According to a new study, internet bullies are just as mean in real life.
The study, from the political science department at Aarhus University, demystifies the long-held hypothesis that people are only nasty while posting anonymously online.
And according to a study published in the American Political Science Review, it also found that nice people may wish to circumvent all political debates online, whether the forums are antagonistic or not.
The researchers did discover that the hostility levels of online political debates were worse than offline discussions, but that the frequency of behaviour was about the same online and in real life.
Michael Bang Peterson, the professor who co-authored the study, told the magazine Engineering & Technology that the behaviour of an internet troll was much more noticeable than the behaviour of the same person offline.
Michael Bang Peterson told the magazine that their research revealed that the reason many people feel that online political debates are so antagonistic has to do with the visibility of aggressive behaviour online.

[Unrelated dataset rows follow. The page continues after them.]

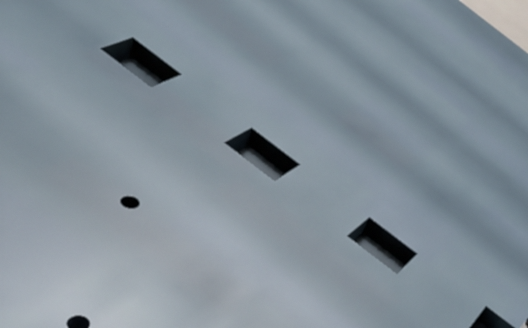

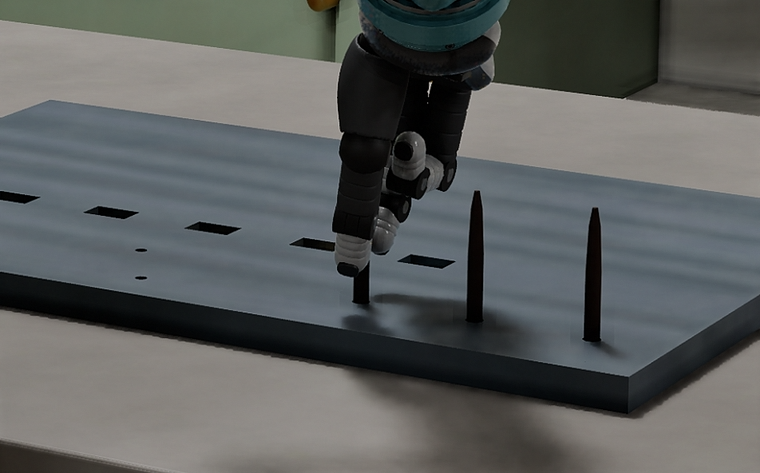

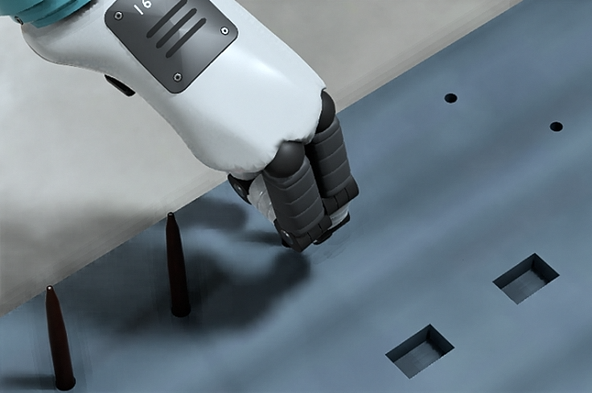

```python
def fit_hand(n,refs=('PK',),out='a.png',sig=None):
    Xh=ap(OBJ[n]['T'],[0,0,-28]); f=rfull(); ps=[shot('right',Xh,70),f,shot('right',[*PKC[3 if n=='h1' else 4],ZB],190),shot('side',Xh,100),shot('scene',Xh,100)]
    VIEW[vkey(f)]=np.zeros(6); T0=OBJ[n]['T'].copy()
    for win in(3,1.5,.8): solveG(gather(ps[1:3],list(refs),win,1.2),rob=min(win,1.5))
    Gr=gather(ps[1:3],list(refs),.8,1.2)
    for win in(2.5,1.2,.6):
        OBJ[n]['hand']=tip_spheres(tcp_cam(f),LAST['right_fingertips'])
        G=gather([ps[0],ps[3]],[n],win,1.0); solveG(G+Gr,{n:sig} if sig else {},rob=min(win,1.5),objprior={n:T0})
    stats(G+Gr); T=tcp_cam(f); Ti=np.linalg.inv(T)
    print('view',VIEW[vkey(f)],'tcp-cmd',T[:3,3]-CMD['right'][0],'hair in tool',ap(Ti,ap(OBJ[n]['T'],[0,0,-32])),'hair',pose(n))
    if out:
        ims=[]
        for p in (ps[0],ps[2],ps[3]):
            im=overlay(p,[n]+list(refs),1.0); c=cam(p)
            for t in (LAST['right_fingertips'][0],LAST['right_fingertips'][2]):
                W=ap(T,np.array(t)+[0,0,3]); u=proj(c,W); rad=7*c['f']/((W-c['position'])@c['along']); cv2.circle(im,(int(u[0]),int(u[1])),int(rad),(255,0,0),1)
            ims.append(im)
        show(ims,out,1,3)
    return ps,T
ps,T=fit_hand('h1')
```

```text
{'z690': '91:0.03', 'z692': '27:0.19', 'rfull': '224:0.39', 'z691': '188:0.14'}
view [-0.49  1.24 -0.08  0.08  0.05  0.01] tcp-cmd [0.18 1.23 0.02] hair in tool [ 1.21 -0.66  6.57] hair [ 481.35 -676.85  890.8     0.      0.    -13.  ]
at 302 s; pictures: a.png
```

The researchers began the paper with an apparent dig at Facebook CEO Mark Zuckerberg, who was named the Time Magazine ‘Person of the Year’ in 2010.
The Time Magazine piece on Mark Zuckerberg reads, as cited by the researchers that Facebook wants to populate the wilderness, tame the howling mob and turning the lonely, antisocial world of random chance into a friendly world.
The researchers noted that efforts from social media titans to get people to engage in civil debates on subjects such as politics have flopped spectacularly.
The researchers wrote that online discussions about politics turned out to be nasty, brutish and not nearly short enough.
The researchers cited a 2017 Pew Research Centre survey which found that 62 per cent of Americans thought online harassment had become a significant problem for the country.
The researchers wrote that there seems to be a hostility gap where online discussions were felt significantly more antagonistic than offline discussions.
While conducting their study, the researchers considered the mismatched hypothesis, one of the most common theories in academic discussion about online hostility.
The mismatch hypothesis speculates that otherwise agreeable people can turn into nasty trolls when they can’t physically see the person with whom they’re arguing.
Alexander Bor, a post-doctorate researcher who co-authored the study, tweeted about the results of the study.
He tweeted that the people that are hateful on Twitter offend others in face to face discussions too.
People post on social media all the time and don’t use vulgarity or confrontational language of any kind, but others will be on them like a deranged pack of wolves, attacking that person’s intellect, their character and sometimes even their family. And it’s remarkable the speed and viciousness with which they will attack.
A lot of people don’t like to accept that a large number of people are bad. It has never made any sense to blame the internet for their behaviour. Nice people are in the minority.
Unfortunately, trolls are usually people who have an opinion on everything, and they take it out on the keyboard, lurking behind a screen, but what we should remember is never to feed them because they’re like gremlins and the more you feed them, the more they propagate, and sadly, media makes people believe that they’re important.
But maybe it’s because we’re very near death of free speech, so the only outlet left is to voice their frustration, and it’s no surprise people have become bitter and discouraged by all this madness, which they just inflict on other people who just want to get on with their lives.